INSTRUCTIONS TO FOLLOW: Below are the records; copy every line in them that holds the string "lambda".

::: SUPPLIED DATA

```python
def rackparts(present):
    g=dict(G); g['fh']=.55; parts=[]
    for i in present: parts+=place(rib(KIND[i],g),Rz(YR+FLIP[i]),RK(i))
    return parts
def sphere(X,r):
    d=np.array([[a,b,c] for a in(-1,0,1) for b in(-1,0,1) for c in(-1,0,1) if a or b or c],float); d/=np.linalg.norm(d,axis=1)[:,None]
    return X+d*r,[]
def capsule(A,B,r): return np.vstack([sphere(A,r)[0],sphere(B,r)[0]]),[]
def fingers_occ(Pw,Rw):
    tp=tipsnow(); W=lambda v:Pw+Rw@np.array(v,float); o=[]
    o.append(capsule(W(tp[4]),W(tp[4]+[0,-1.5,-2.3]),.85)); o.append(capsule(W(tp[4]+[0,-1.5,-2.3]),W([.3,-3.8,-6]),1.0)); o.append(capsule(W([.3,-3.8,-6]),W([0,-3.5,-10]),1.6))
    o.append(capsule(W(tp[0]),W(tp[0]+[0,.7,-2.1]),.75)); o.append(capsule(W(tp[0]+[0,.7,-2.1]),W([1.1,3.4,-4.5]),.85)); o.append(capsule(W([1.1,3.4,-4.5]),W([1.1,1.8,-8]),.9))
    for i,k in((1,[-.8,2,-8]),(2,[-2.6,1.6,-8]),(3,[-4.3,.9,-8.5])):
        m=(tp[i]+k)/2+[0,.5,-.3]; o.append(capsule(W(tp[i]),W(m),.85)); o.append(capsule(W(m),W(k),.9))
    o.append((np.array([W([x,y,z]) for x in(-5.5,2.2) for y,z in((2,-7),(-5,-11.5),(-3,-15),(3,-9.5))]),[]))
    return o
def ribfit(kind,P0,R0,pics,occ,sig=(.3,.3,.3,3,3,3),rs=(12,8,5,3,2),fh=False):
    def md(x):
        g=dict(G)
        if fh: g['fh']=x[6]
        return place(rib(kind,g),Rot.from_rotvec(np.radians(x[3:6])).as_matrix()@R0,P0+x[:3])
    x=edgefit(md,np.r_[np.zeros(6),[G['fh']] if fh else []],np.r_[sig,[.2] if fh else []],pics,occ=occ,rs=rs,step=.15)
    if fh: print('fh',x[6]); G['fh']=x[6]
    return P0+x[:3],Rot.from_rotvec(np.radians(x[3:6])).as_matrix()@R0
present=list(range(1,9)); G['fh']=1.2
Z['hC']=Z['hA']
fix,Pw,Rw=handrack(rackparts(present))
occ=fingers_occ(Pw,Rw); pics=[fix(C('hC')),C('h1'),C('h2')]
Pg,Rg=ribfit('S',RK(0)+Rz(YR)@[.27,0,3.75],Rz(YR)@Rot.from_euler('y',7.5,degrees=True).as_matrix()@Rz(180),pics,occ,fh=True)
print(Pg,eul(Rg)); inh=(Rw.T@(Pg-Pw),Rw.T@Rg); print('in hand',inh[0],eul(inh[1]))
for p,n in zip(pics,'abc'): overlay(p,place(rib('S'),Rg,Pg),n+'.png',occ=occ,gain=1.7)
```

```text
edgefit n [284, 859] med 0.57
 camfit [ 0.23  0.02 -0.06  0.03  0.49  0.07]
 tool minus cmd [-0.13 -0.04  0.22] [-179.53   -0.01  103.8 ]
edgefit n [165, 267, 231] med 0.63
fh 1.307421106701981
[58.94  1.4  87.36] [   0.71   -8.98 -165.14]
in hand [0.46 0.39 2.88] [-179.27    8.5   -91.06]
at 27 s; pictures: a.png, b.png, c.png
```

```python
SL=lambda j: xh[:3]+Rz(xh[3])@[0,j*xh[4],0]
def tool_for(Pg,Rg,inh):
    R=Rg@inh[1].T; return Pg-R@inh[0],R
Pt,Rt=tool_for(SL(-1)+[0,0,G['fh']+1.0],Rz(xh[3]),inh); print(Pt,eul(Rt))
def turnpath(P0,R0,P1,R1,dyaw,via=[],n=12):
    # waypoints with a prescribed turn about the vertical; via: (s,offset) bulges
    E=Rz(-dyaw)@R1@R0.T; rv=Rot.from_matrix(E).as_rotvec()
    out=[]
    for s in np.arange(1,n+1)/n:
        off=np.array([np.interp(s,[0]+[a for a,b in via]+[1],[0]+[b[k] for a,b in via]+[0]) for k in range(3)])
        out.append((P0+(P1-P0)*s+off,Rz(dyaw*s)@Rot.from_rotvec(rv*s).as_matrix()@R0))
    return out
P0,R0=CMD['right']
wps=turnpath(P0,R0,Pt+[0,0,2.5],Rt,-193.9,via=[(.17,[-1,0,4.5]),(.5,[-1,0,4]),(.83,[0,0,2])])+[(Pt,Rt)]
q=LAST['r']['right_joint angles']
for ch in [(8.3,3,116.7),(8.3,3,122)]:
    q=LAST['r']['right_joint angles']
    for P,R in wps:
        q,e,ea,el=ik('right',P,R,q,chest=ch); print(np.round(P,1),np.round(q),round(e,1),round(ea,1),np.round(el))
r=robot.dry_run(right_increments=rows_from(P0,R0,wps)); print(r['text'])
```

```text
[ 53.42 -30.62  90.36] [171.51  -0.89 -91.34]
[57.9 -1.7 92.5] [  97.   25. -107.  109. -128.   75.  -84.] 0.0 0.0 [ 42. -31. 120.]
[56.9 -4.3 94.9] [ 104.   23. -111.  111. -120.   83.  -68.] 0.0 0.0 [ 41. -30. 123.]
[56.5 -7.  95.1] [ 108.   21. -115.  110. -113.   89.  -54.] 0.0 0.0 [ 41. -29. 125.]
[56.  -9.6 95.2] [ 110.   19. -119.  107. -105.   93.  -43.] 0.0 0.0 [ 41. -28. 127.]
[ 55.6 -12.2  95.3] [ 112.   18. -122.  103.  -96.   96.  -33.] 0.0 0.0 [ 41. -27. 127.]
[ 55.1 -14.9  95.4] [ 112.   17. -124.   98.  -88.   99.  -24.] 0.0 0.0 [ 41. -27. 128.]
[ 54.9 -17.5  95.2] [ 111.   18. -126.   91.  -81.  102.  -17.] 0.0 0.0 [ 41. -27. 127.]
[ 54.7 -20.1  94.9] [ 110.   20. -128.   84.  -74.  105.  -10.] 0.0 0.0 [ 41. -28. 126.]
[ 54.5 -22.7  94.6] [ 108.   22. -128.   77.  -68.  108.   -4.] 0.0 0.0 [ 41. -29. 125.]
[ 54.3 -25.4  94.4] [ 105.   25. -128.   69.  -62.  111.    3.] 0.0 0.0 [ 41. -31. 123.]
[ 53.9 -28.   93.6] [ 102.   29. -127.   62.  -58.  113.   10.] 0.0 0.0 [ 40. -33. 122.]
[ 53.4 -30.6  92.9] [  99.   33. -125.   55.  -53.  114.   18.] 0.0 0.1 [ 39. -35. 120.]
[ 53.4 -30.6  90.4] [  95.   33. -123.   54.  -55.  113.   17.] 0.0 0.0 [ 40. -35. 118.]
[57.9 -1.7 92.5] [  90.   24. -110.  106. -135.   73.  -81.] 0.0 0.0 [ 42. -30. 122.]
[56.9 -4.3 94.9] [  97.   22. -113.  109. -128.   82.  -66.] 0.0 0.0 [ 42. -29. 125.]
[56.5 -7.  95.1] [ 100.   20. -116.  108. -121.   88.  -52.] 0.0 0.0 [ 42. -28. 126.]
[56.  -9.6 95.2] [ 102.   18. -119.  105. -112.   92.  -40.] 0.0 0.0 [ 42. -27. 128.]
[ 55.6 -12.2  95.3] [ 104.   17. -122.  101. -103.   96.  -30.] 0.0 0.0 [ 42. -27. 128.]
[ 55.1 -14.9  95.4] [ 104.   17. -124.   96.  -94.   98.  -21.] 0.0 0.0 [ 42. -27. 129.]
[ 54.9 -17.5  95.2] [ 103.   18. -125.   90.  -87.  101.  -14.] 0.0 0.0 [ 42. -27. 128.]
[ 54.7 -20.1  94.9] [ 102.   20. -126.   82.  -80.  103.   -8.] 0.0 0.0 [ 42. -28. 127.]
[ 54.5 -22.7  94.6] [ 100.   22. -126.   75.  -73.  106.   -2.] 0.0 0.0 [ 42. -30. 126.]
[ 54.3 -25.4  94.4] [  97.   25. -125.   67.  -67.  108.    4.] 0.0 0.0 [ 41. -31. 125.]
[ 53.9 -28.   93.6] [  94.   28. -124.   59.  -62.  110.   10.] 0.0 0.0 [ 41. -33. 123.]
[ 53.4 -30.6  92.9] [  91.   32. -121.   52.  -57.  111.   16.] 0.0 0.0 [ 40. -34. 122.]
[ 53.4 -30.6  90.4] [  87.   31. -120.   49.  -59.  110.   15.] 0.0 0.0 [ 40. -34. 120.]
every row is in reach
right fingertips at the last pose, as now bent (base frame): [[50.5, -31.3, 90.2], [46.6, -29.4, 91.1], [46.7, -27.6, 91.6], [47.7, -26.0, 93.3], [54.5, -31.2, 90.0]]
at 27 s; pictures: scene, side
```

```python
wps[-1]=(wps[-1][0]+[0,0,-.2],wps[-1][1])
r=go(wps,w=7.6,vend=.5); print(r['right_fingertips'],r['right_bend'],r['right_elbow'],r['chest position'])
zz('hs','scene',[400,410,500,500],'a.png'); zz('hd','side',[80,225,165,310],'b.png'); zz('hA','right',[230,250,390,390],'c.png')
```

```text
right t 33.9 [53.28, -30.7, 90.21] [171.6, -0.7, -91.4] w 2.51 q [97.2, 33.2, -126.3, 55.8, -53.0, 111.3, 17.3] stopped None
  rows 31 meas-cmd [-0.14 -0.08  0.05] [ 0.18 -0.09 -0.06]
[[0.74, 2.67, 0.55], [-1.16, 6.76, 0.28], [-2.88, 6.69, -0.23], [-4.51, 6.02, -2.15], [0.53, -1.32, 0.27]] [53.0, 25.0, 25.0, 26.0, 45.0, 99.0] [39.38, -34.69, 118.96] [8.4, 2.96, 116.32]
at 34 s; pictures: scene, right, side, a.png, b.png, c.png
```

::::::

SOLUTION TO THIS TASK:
    tp=tipsnow(); W=lambda v:Pw+Rw@np.array(v,float); o=[]
SL=lambda j: xh[:3]+Rz(xh[3])@[0,j*xh[4],0]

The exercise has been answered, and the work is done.